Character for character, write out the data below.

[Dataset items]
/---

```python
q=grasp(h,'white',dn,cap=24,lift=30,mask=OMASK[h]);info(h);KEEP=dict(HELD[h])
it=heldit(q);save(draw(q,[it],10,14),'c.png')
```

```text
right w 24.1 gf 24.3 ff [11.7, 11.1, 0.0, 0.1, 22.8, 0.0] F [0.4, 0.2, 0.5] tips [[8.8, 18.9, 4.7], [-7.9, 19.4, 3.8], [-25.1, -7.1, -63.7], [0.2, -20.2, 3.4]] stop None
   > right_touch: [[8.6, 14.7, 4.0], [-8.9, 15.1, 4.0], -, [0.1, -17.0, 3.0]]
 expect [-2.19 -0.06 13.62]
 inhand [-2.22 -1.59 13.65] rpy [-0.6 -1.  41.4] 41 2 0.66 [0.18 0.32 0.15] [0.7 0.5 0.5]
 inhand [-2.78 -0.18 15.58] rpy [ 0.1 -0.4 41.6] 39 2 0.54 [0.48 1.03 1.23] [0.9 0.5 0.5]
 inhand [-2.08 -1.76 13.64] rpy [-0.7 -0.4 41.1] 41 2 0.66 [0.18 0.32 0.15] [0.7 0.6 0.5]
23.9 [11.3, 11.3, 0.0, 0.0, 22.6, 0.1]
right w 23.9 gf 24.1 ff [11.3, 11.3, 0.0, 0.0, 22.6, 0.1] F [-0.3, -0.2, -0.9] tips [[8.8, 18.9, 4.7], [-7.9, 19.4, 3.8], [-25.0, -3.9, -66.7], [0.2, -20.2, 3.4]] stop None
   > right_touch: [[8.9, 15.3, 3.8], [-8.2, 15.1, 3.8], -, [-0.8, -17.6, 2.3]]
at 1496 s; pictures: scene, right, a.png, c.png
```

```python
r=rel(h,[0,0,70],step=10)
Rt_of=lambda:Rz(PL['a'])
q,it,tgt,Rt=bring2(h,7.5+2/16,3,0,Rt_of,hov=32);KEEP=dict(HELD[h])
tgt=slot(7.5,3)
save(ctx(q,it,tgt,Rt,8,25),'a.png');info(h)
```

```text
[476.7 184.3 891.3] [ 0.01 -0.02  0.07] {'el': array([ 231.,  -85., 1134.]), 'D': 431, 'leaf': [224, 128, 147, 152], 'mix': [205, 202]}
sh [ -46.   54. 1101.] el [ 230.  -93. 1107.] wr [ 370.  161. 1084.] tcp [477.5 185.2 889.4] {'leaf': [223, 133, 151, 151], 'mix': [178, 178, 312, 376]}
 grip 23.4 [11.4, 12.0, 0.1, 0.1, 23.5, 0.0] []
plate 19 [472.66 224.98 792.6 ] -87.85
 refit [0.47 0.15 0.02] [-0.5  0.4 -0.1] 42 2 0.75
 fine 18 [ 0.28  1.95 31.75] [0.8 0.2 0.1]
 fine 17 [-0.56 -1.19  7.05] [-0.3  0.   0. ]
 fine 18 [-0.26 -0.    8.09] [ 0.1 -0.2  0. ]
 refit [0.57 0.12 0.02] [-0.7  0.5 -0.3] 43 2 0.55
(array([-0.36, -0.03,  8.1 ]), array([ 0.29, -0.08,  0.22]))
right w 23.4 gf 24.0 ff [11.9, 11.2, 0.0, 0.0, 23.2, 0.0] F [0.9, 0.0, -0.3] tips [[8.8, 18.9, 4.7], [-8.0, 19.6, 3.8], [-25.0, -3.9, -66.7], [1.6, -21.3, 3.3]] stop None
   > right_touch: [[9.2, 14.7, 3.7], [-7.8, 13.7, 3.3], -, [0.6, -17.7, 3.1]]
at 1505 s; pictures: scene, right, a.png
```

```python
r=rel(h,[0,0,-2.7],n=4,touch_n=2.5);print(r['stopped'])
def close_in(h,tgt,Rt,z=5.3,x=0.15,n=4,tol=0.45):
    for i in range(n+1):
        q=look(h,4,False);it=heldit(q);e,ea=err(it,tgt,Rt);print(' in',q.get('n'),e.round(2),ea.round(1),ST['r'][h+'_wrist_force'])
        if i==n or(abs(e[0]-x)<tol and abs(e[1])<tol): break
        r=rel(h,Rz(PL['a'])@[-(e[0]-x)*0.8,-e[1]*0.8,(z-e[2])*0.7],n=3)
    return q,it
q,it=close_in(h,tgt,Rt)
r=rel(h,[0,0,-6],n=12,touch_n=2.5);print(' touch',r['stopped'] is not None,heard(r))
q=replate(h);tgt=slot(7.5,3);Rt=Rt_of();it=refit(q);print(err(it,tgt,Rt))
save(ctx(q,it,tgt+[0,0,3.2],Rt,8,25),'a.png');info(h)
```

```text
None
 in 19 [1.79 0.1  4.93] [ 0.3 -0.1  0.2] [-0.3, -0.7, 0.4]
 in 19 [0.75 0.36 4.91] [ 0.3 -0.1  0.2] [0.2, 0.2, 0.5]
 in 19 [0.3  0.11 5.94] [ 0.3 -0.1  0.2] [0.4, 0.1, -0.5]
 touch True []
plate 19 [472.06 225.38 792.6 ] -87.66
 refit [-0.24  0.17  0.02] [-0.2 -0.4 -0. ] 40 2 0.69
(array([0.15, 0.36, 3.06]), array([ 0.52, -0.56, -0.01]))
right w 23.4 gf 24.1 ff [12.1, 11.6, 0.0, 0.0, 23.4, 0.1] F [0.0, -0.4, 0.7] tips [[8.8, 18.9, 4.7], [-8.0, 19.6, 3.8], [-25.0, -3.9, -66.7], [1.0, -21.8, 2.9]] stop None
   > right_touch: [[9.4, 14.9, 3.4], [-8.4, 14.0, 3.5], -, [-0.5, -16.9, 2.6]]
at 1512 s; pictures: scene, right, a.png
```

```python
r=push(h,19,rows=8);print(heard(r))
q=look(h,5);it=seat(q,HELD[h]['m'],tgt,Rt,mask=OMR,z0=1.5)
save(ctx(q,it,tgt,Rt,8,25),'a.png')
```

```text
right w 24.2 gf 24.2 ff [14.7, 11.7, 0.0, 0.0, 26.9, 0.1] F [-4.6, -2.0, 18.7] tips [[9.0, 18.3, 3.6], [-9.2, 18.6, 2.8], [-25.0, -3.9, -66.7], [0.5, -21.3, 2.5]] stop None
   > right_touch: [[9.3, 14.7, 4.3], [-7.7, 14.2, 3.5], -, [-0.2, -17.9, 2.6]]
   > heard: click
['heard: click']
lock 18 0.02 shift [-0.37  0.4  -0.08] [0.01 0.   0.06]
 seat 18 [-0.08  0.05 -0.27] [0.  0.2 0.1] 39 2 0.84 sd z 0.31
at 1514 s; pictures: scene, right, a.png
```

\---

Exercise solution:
```python
q=grasp(h,'white',dn,cap=24,lift=30,mask=OMASK[h]);info(h);KEEP=dict(HELD[h])
it=heldit(q);save(draw(q,[it],10,14),'c.png')
```

```text
right w 24.1 gf 24.3 ff [11.7, 11.1, 0.0, 0.1, 22.8, 0.0] F [0.4, 0.2, 0.5] tips [[8.8, 18.9, 4.7], [-7.9, 19.4, 3.8], [-25.1, -7.1, -63.7], [0.2, -20.2, 3.4]] stop None
   > right_touch: [[8.6, 14.7, 4.0], [-8.9, 15.1, 4.0], -, [0.1, -17.0, 3.0]]
 expect [-2.19 -0.06 13.62]
 inhand [-2.22 -1.59 13.65] rpy [-0.6 -1.  41.4] 41 2 0.66 [0.18 0.32 0.15] [0.7 0.5 0.5]
 inhand [-2.78 -0.18 15.58] rpy [ 0.1 -0.4 41.6] 39 2 0.54 [0.48 1.03 1.23] [0.9 0.5 0.5]
 inhand [-2.08 -1.76 13.64] rpy [-0.7 -0.4 41.1] 41 2 0.66 [0.18 0.32 0.15] [0.7 0.6 0.5]
23.9 [11.3, 11.3, 0.0, 0.0, 22.6, 0.1]
right w 23.9 gf 24.1 ff [11.3, 11.3, 0.0, 0.0, 22.6, 0.1] F [-0.3, -0.2, -0.9] tips [[8.8, 18.9, 4.7], [-7.9, 19.4, 3.8], [-25.0, -3.9, -66.7], [0.2, -20.2, 3.4]] stop None
   > right_touch: [[8.9, 15.3, 3.8], [-8.2, 15.1, 3.8], -, [-0.8, -17.6, 2.3]]
at 1496 s; pictures: scene, right, a.png, c.png
```

```python
r=rel(h,[0,0,70],step=10)
Rt_of=lambda:Rz(PL['a'])
q,it,tgt,Rt=bring2(h,7.5+2/16,3,0,Rt_of,hov=32);KEEP=dict(HELD[h])
tgt=slot(7.5,3)
save(ctx(q,it,tgt,Rt,8,25),'a.png');info(h)
```

```text
[476.7 184.3 891.3] [ 0.01 -0.02  0.07] {'el': array([ 231.,  -85., 1134.]), 'D': 431, 'leaf': [224, 128, 147, 152], 'mix': [205, 202]}
sh [ -46.   54. 1101.] el [ 230.  -93. 1107.] wr [ 370.  161. 1084.] tcp [477.5 185.2 889.4] {'leaf': [223, 133, 151, 151], 'mix': [178, 178, 312, 376]}
 grip 23.4 [11.4, 12.0, 0.1, 0.1, 23.5, 0.0] []
plate 19 [472.66 224.98 792.6 ] -87.85
 refit [0.47 0.15 0.02] [-0.5  0.4 -0.1] 42 2 0.75
 fine 18 [ 0.28  1.95 31.75] [0.8 0.2 0.1]
 fine 17 [-0.56 -1.19  7.05] [-0.3  0.   0. ]
 fine 18 [-0.26 -0.    8.09] [ 0.1 -0.2  0. ]
 refit [0.57 0.12 0.02] [-0.7  0.5 -0.3] 43 2 0.55
(array([-0.36, -0.03,  8.1 ]), array([ 0.29, -0.08,  0.22]))
right w 23.4 gf 24.0 ff [11.9, 11.2, 0.0, 0.0, 23.2, 0.0] F [0.9, 0.0, -0.3] tips [[8.8, 18.9, 4.7], [-8.0, 19.6, 3.8], [-25.0, -3.9, -66.7], [1.6, -21.3, 3.3]] stop None
   > right_touch: [[9.2, 14.7, 3.7], [-7.8, 13.7, 3.3], -, [0.6, -17.7, 3.1]]
at 1505 s; pictures: scene, right, a.png
```

```python
r=rel(h,[0,0,-2.7],n=4,touch_n=2.5);print(r['stopped'])
def close_in(h,tgt,Rt,z=5.3,x=0.15,n=4,tol=0.45):
    for i in range(n+1):
        q=look(h,4,False);it=heldit(q);e,ea=err(it,tgt,Rt);print(' in',q.get('n'),e.round(2),ea.round(1),ST['r'][h+'_wrist_force'])
        if i==n or(abs(e[0]-x)<tol and abs(e[1])<tol): break
        r=rel(h,Rz(PL['a'])@[-(e[0]-x)*0.8,-e[1]*0.8,(z-e[2])*0.7],n=3)
    return q,it
q,it=close_in(h,tgt,Rt)
r=rel(h,[0,0,-6],n=12,touch_n=2.5);print(' touch',r['stopped'] is not None,heard(r))
q=replate(h);tgt=slot(7.5,3);Rt=Rt_of();it=refit(q);print(err(it,tgt,Rt))
save(ctx(q,it,tgt+[0,0,3.2],Rt,8,25),'a.png');info(h)
```

```text
None
 in 19 [1.79 0.1  4.93] [ 0.3 -0.1  0.2] [-0.3, -0.7, 0.4]
 in 19 [0.75 0.36 4.91] [ 0.3 -0.1  0.2] [0.2, 0.2, 0.5]
 in 19 [0.3  0.11 5.94] [ 0.3 -0.1  0.2] [0.4, 0.1, -0.5]
 touch True []
plate 19 [472.06 225.38 792.6 ] -87.66
 refit [-0.24  0.17  0.02] [-0.2 -0.4 -0. ] 40 2 0.69
(array([0.15, 0.36, 3.06]), array([ 0.52, -0.56, -0.01]))
right w 23.4 gf 24.1 ff [12.1, 11.6, 0.0, 0.0, 23.4, 0.1] F [0.0, -0.4, 0.7] tips [[8.8, 18.9, 4.7], [-8.0, 19.6, 3.8], [-25.0, -3.9, -66.7], [1.0, -21.8, 2.9]] stop None
   > right_touch: [[9.4, 14.9, 3.4], [-8.4, 14.0, 3.5], -, [-0.5, -16.9, 2.6]]
at 1512 s; pictures: scene, right, a.png
```

```python
r=push(h,19,rows=8);print(heard(r))
q=look(h,5);it=seat(q,HELD[h]['m'],tgt,Rt,mask=OMR,z0=1.5)
save(ctx(q,it,tgt,Rt,8,25),'a.png')
```

```text
right w 24.2 gf 24.2 ff [14.7, 11.7, 0.0, 0.0, 26.9, 0.1] F [-4.6, -2.0, 18.7] tips [[9.0, 18.3, 3.6], [-9.2, 18.6, 2.8], [-25.0, -3.9, -66.7], [0.5, -21.3, 2.5]] stop None
   > right_touch: [[9.3, 14.7, 4.3], [-7.7, 14.2, 3.5], -, [-0.2, -17.9, 2.6]]
   > heard: click
['heard: click']
lock 18 0.02 shift [-0.37  0.4  -0.08] [0.01 0.   0.06]
 seat 18 [-0.08  0.05 -0.27] [0.  0.2 0.1] 39 2 0.84 sd z 0.31
at 1514 s; pictures: scene, right, a.png
```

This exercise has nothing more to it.